LAHAINA >> Mike Young did a lot at a small school with an aw-shucks demeanor and a can-do attitude.
This summer, the longtime Wofford coach packed his bags — making sure to stuff in those attributes and some folksy sayings — for the big leagues at Virginia Tech. The Southern Conference for the ACC.
Shoot, it only took 17 years.
When a reporter remarked Monday that Young was at the same place for a long time, Young quipped, “Yeah. Nobody else would have me.”
Right about now, plenty of schools wish they had. Young, who has one of the youngest and shortest rosters in the country, oversaw an upset of No. 3 Michigan State on the first day of the Maui Jim Maui Invitational, 71-66, throwing a wrench into the tournament’s dream final of the Spartans and No. 4 Kansas.

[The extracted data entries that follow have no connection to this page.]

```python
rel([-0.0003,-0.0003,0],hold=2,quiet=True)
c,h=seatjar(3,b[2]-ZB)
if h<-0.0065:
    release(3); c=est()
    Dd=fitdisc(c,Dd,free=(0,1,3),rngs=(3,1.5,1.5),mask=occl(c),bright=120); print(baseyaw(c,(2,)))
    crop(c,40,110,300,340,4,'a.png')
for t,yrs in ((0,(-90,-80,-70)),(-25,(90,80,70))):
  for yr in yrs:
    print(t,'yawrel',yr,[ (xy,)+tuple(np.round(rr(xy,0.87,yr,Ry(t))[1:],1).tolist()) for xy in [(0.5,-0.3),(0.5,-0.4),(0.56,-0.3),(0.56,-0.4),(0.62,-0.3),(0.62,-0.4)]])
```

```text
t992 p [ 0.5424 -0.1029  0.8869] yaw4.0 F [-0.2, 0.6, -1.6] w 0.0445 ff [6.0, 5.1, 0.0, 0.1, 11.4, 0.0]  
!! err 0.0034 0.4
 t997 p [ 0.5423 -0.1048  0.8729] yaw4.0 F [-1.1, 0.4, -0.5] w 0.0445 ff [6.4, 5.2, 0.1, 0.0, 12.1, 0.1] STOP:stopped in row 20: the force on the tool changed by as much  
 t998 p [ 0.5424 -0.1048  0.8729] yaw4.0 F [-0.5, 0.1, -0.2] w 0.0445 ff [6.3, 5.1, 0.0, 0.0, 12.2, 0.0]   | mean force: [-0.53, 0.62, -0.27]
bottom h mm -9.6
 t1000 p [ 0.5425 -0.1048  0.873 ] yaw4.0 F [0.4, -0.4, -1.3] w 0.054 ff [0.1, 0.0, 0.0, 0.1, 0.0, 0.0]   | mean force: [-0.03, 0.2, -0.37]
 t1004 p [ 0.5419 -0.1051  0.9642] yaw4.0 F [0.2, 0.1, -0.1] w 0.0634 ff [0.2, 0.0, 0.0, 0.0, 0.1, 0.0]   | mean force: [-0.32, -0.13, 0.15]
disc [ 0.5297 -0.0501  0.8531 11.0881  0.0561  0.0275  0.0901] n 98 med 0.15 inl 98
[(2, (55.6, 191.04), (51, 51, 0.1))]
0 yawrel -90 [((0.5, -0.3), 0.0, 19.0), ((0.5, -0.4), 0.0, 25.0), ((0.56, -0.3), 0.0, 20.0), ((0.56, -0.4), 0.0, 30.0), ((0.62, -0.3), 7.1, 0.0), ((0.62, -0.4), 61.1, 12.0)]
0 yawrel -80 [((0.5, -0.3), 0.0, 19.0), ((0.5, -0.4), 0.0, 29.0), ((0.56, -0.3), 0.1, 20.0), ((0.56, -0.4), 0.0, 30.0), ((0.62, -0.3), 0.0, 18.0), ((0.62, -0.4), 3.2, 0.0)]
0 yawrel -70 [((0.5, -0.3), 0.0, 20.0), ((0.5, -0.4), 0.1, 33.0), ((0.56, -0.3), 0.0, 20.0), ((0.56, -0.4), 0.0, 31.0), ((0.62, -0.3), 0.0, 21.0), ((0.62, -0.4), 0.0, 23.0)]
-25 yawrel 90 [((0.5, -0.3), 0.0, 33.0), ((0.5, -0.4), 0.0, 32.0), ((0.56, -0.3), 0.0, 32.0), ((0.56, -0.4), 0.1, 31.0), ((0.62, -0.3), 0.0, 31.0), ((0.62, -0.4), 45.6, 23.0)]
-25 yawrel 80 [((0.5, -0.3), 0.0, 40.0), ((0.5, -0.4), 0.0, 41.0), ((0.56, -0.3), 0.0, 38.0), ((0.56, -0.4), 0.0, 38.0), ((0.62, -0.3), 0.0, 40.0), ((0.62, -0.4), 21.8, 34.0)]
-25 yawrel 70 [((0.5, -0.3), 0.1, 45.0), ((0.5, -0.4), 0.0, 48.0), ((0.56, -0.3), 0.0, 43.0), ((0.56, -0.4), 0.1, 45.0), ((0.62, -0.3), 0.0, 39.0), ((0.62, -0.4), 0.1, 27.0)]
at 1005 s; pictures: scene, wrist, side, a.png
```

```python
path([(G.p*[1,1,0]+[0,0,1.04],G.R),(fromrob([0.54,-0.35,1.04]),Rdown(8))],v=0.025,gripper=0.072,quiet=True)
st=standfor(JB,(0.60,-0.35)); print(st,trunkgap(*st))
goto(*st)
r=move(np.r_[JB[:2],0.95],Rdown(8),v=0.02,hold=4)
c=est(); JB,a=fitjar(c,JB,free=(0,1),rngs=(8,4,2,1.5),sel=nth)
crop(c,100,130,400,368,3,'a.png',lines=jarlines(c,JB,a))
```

These Virginia Tech Hokies (6-0), with their turkey mascot, plan to feast, not be feasted on, during Thanksgiving week. The next two days are not merely gravy for Young’s youngsters. They meet Dayton (4-0) at 3 p.m. today for a spot in Wednesday’s championship.
“Holy smokes, are they a good-looking outfit,” Young said of the Flyers of the Atlantic 10.
Redshirt freshman forward Landers Nolley II, whom Young inherited, poured in 22 points, including a key 3-pointer for a four-point lead with 47.5 seconds left. Nolley patted his coach on the back to credit him for the play in the postgame press conference, but Young was having none of it.
“I got nothing to do with it, come on,” Young said. “He was being kind. He’s a nice kid. That’s a really good player making a big league play.”
He had to swallow this much from Nolley: “When you prepare and play and practice and go hard every day, guys just start to believe in each other and listening to the coaches, it just becomes natural and you do what you do in practice and that’s how you be successful.”
Young, 56, took Wofford to five NCAA Tournaments. The Virginia native got the call to replace Buzz Williams in Blacksburg, Va., after Williams left a 26-win team to coach Texas A&M in the offseason.
Young had succeeded at Wofford in Spartanburg, S.C. (enrollment 1,720) with underrecruited overachievers like Fletcher Magee, who became the NCAA Division I career 3-point leader (509) last year. But Young surprised nationally by assembling the No. 33 fall recruiting class in the country, per Rivals, including a pair of ESPN Top 100 recruits.
Thing is, they won’t be here until 2020-21. Young, right now, has the fourth-youngest roster in the country.
The Hokies turned some heads just before heading to Maui when they sank an ACC-record 21 3-pointers in a rout of Delaware State. They shot it well again on Monday, knocking down 10 in 21 attempts.
Young’s mantra for the game, like this early-season stretch with his new team, was “survive.” The Hokies slowed down the tempo (“if the thing’s in the 80s, they would blow our doors off”), dropped way, way back instead of crashing for offensive boards, and upped their confidence as they went, bodying up Michigan State shooters and contesting jumpers at every turn. Unheralded Hokies point guard Wabissa Bede turned MSU’s counterpart, All-America point guard Cassius Winston, into a nonfactor after he picked up two quick fouls.
Growled Spartans coach Tom Izzo, whose first Maui title will have to come another year, “Hat’s off to Mike and his team. I thought they played extremely hard, extremely well and I guess we’re going to find out a little bit about our team.” He went on to apologize to the MSU fans who made the trip for his team’s lack of sharpness.
“I promise you, we will spend no time on the beach tonight, tomorrow or tomorrow night.”
Few gave the Hokies a chance in Monday’s game, and fewer still believed they will contend in the ACC; Tech was selected 14th among 15 teams in the league’s official preseason poll.
I don’t think they know any better,” Young said. He was referring to his players, but it could’ve applied to any number of onlookers.